Definitely. I’ve talked to thousands of people so far and what everybody from every party—not just the Democrats— are saying is “this is not what we signed up for.” They are ready to get behind someone who understands that an elected official works for the people not the other way around.
Have you found support from the community?
It’s pretty amazing; I’ve been doing this for seven months and I’ve had people not only from the Democratic Party but strangers who don’t even live in the district who are volunteering to become ambassadors for the campaign and community. We’ve also found nationwide attention from people all over the country. It’s exciting because people are saying we don’t have to deal with the status quo—we can change this.
We are not a red state. Everyone has been led to believe that we are a red state but we are actually a purple state. The new candidates coming into the party are fresh, and their ideas are good. I’m excited because we have new candidates who are here asking, “How do we serve the people?”
"We all want the same thing. We all want our families to have the opportunities to have what they might consider their American Dream."
Your platform involves single-payer health care and debt-free higher education. Who have these stances resonated with?
They resonate with everyone. For single-payer, it’s not just health care. When you have health care security, you have more money in your pocket. You don’t have to worry about whether I pay a premium or go hungry. You don’t have to worry about the jobs that you are taking because your health care is taken care of—you’re not stuck in a job. You can move freely and contribute more to the economy. On the flipside, for employers, they will save money that can be put into their businesses.
This year’s Women’s March is advancing “Power to the Polls” in an effort to get new candidates into office. Were you involved with the Women’s March in 2017?
We all shook our fists for the bad timing but unfortunately, I had my first class at Emerge America, a program that trains women to run for office, during the Women’s March last year. We had to say to ourselves, what we are doing is allowing some to represent us on the street while we are doing our part to represent them 365 days of the year.
That’s kind of beautiful. What has your experience with Emerge America been like?
Emerge is an interesting thing because you’re in a room with excited women. Quite a few women in my session who are not only running for Congress but they’re running for city council, they’re running for school board. Some are helping candidates by being campaign managers, they’re moving everything forward. The excitement is incredible. That’s just our class, then we have senators and representative who have already gone through the Emerge Arizona class.

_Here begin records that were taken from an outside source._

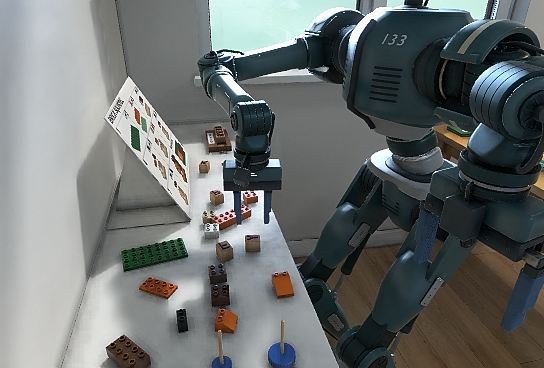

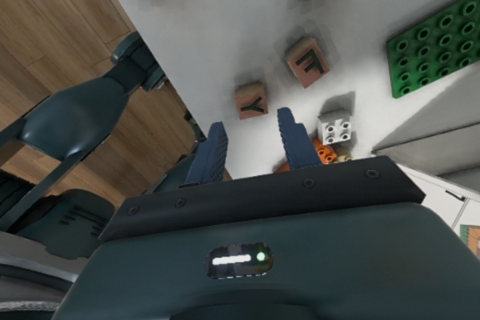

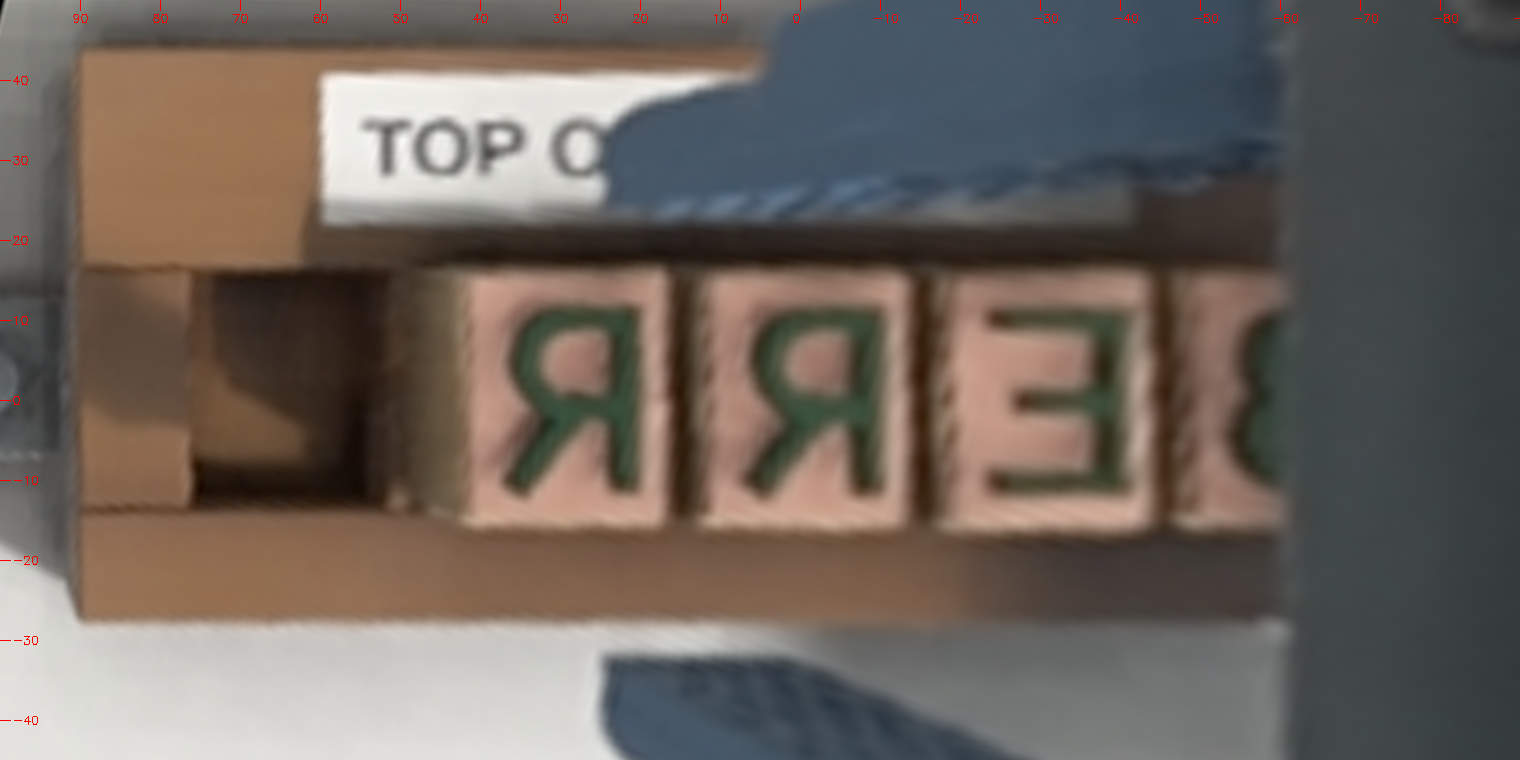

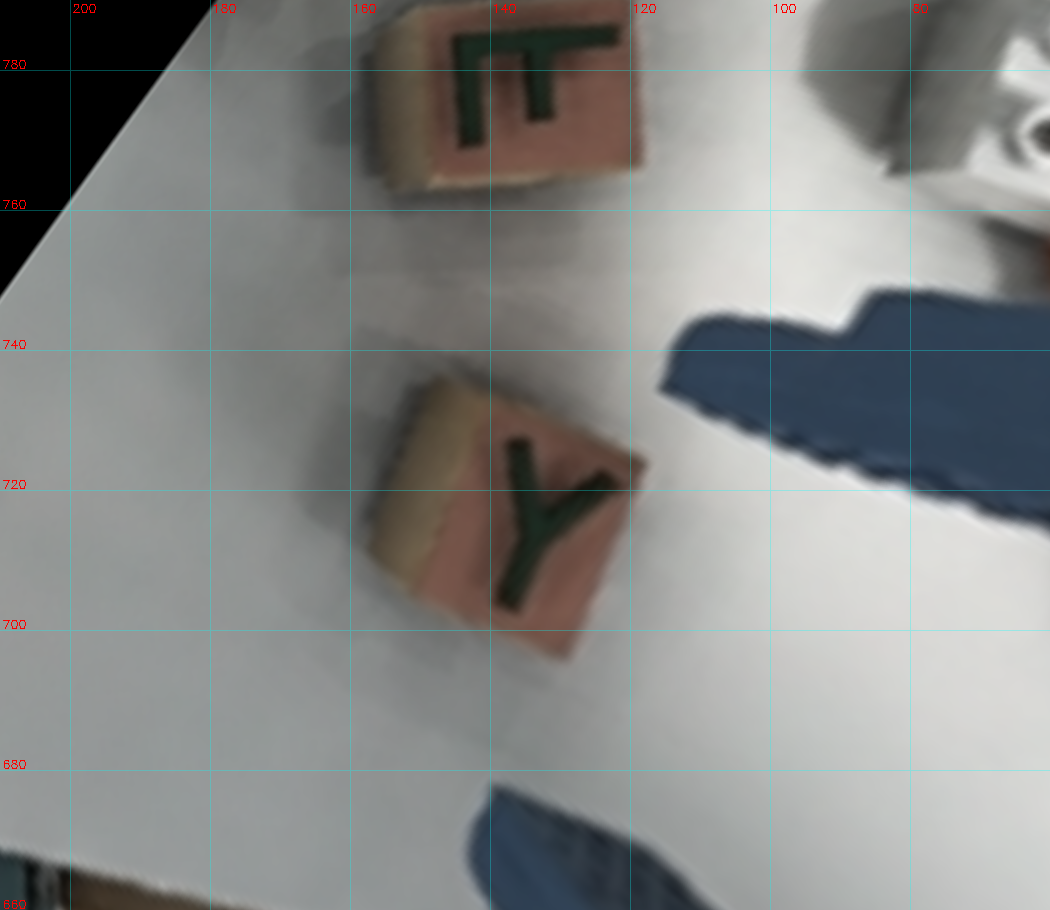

Emerge has provided me with a group of 30 people who are my new friends. Then we go on to see what we can do for other people. I don’t think about just whether I get elected; it’s my job to help everybody else succeed.
Do you feel hopeful because of last year’s victorious off-year election and the upcoming Women’s March?
No, I don’t feel hope. For me, hope is, “oh my, I hope we can do that.” I think that we will succeed. We are confident. We know that this is going to happen. Don’t look at my district and think that it’s red and it’s always going to be that way. We’re saying, “yeah no, no more.” We are changing this and people are responding.
What comes next for your campaign?
I’ve built my foundation. It’s strong and I’ve been doing that for seven months. We’ve talked to thousands of people, we’ve knocked on doors. We’ve talked to Democrats, Republicans—I know that sounds weird but we make sure to talk to Republicans because what we’ve found is what we already know: We all want the same thing. We all want our families to have the opportunities to have what they might consider their American Dream. Even Republicans are now saying that this racism that’s going on crosses the line and we will vote that out. We’re done.
We had our campaign kickoff last Saturday. This weekend we are doing our official ambassador kickoff for our volunteers. Now, we are going out to meet more people, make sure we have enough signatures to get on the ballot and that will take us into a primary.